Dice su madre que cuando lo conoció al Che lo veía muy serio y mayor. Ella era una niña, tenía 20 años.
—Lo veía mayor pero no era una niña. Tenía un poco más de 20, no te voy a decir la edad porque se va a enojar conmigo. Pero era toda una mujer.
¿Y cómo fue su nacimiento? ¿Qué le ha contado su madre?
—Mira, mi padre, por su educación, quería un varón. Él ya tenía una hija mujer, mi hermana mayor. Y quería un varón. Cuando mi mamá quedó embarazada soñaba con su niño, por esas cosas que los varones transmiten, y estaba muy entusiasmado.
¡Pero nació una niña!
—Sí, nací yo. Él estaba de viaje en China. Y mi mamá le envió una comunicación: “Ha nacido y es hembra.” ¿Y sabes qué le contestó desde China? “Si es hembra, tírala por el balcón”.
¿Entonces?
—Mi madre había estado once horas con trabajo de parto para terminar en una cesárea. ¡Imagínate! Así que cuando llegó para Cuba mi mamá no quería dejarlo entrar en su habitación. Él decía: “¿Dónde está la niña?”, y ella: “La tiré por el balcón”. “Ya Aleida, deja la bobería”. Ellos bromeaban mucho. Y no me pusieron nombre hasta que él llegó.
¿Quién lo eligió?
—Mi padre. Le dijo a mi mamá: “Se llamará Aleida porque es el nombre de la mujer que amo”.
Luego llegó el varón.
—Sí. El Che estaba afuera con Lolita, una amiga. Entonces salió el partero con un bebezón en los brazos. Camilo pesó como unos cinco kilos. Y el partero le dijo: “Comandante, felicidades”. Y mi papá se paró y le dio un abrazo a Lolita y le convidó a un tabaco.

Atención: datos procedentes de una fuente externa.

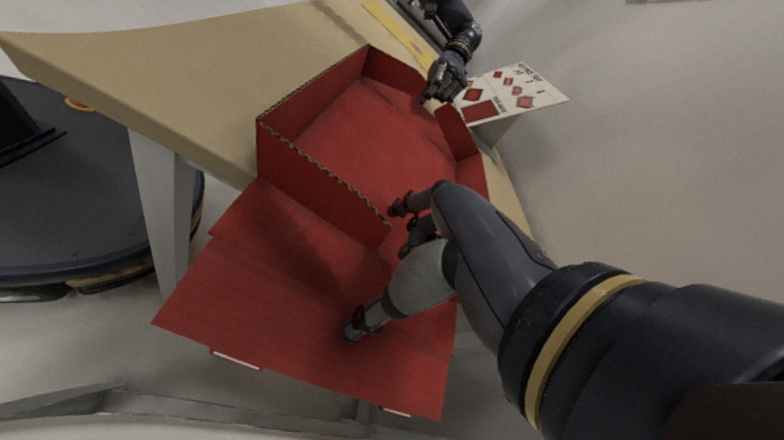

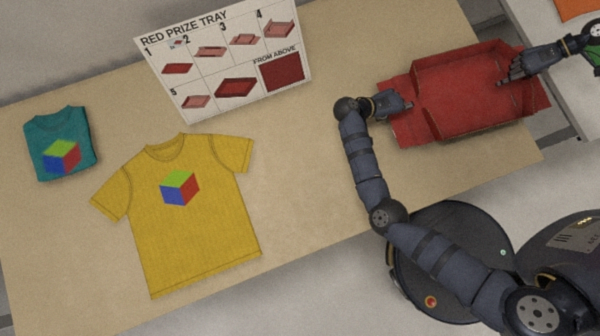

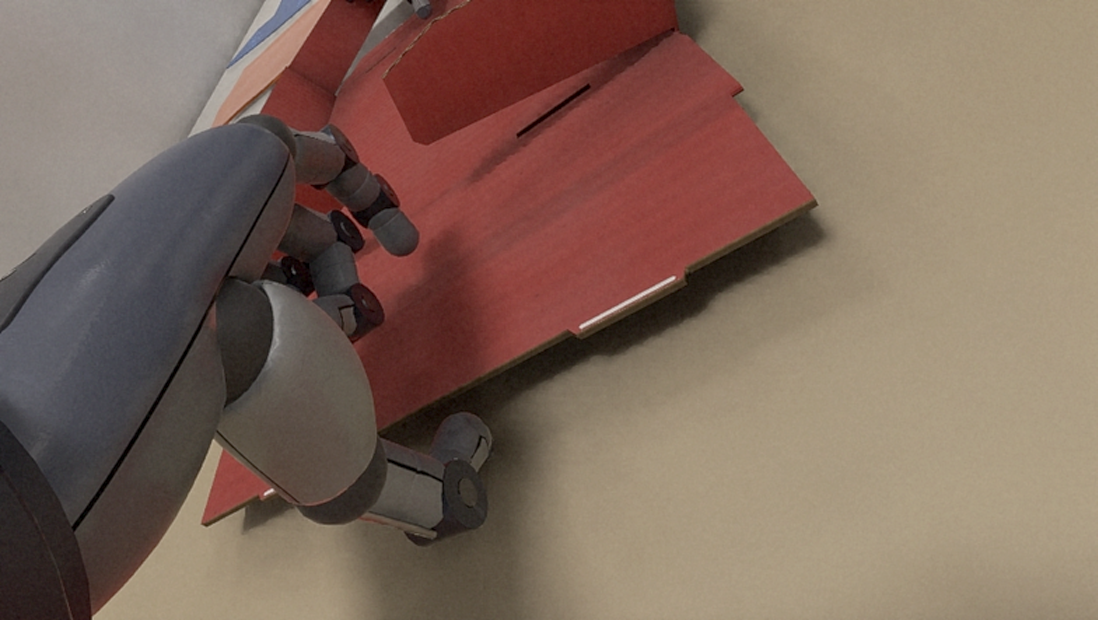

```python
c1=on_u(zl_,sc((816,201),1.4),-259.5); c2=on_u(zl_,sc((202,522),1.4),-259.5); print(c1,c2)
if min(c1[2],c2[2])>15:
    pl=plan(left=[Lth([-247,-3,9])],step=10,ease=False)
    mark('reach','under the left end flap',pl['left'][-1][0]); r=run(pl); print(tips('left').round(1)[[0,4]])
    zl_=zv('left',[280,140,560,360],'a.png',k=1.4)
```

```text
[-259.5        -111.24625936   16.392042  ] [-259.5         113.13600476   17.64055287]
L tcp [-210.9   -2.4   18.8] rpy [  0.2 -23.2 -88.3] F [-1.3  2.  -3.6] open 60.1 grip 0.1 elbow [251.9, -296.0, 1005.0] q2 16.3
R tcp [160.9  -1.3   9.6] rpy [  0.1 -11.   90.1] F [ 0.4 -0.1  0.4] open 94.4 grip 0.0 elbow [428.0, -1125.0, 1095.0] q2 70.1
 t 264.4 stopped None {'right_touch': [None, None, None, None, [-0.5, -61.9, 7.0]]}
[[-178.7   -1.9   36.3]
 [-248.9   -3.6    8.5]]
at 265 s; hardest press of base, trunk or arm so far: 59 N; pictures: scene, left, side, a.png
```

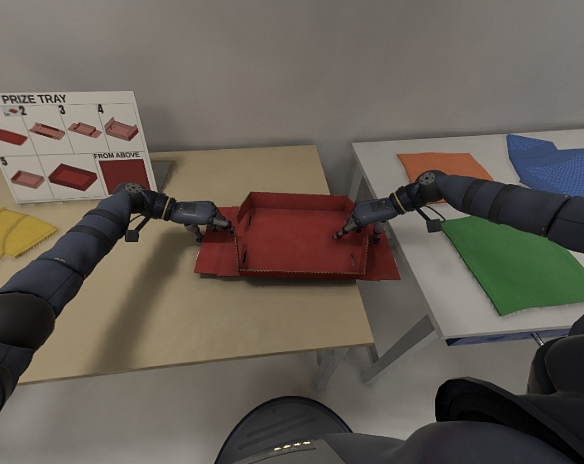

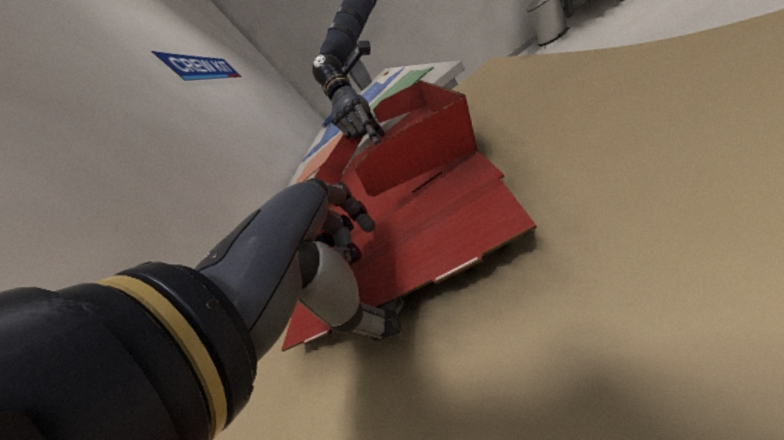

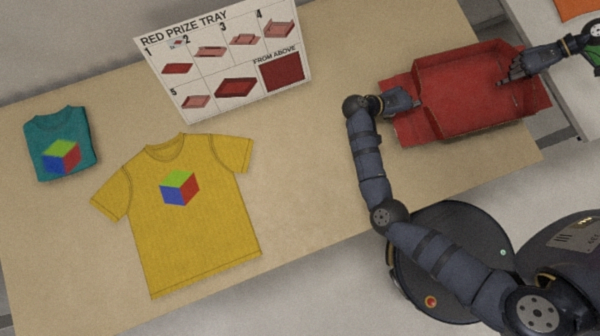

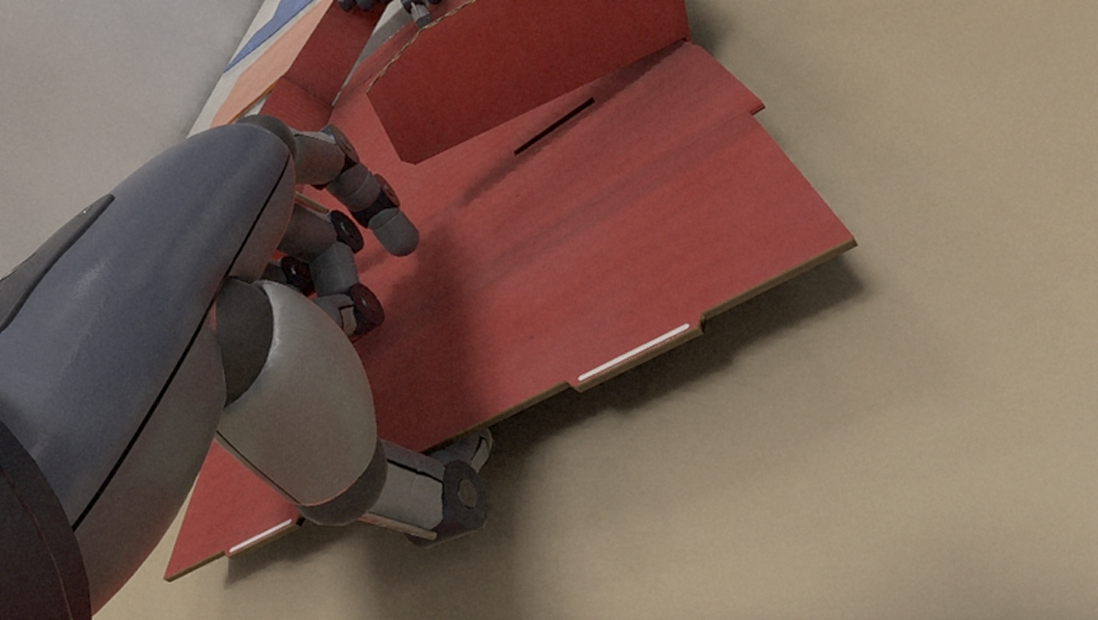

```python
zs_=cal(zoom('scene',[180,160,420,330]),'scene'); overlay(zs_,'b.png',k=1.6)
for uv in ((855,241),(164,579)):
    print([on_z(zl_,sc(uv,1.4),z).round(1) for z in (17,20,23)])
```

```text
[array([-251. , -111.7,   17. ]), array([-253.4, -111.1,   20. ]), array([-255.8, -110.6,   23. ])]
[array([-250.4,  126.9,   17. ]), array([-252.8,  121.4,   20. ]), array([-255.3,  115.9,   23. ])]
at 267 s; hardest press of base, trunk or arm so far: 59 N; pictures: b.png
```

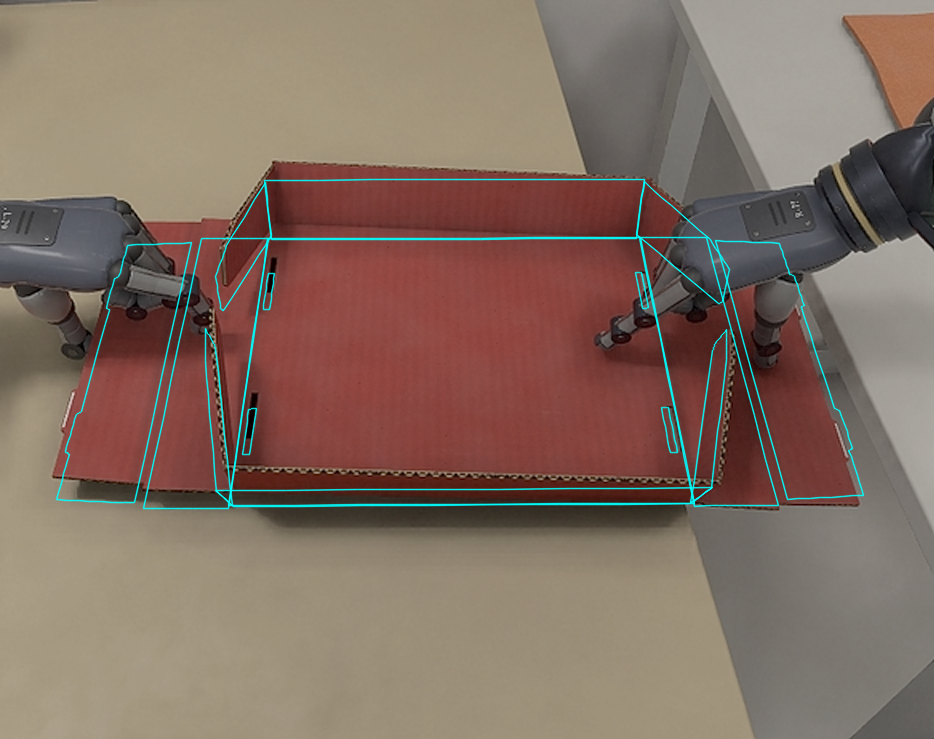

¿Toda su familia vive en Cuba?
—Toda. Salimos a hacer algunas misiones afuera pero volvemos a Cuba. Lo de siempre.
¿Y cómo está Cuba hoy?
—Para un país que sigue bloqueado puedo decir que bien, que hacemos el esfuerzo para vivir con dignidad y sobre todo con alegría. Trabajamos para obtener mayor ganancia en el sentido social. Económicamente, lo podemos hacer. Y gracias al ALBA (Alianza Bolivariana para los Pueblos de Nuestra América) se respira de otra manera. Pero el proceso revolucionario tiene que seguir creciendo. Aparecen más facilidades, eso es muy bueno. Y esperamos con los brazos abiertos que la Argentina y el Brasil se incorporen al ALBA.
¿Sienten allá la crisis que afecta a Europa, por ejemplo?
—Nosotros tenemos los ojos puestos en América Latina, que es autosuficiente. ¿Imagina si la producción de la región se pusiera al servicio de este continente? Se lograría para siempre la unión latinoamericana. El ALBA nos ha permitido relacionarnos con todos los países y el proceso revolucionario se va ampliando. De allí, ya no hay retroceso.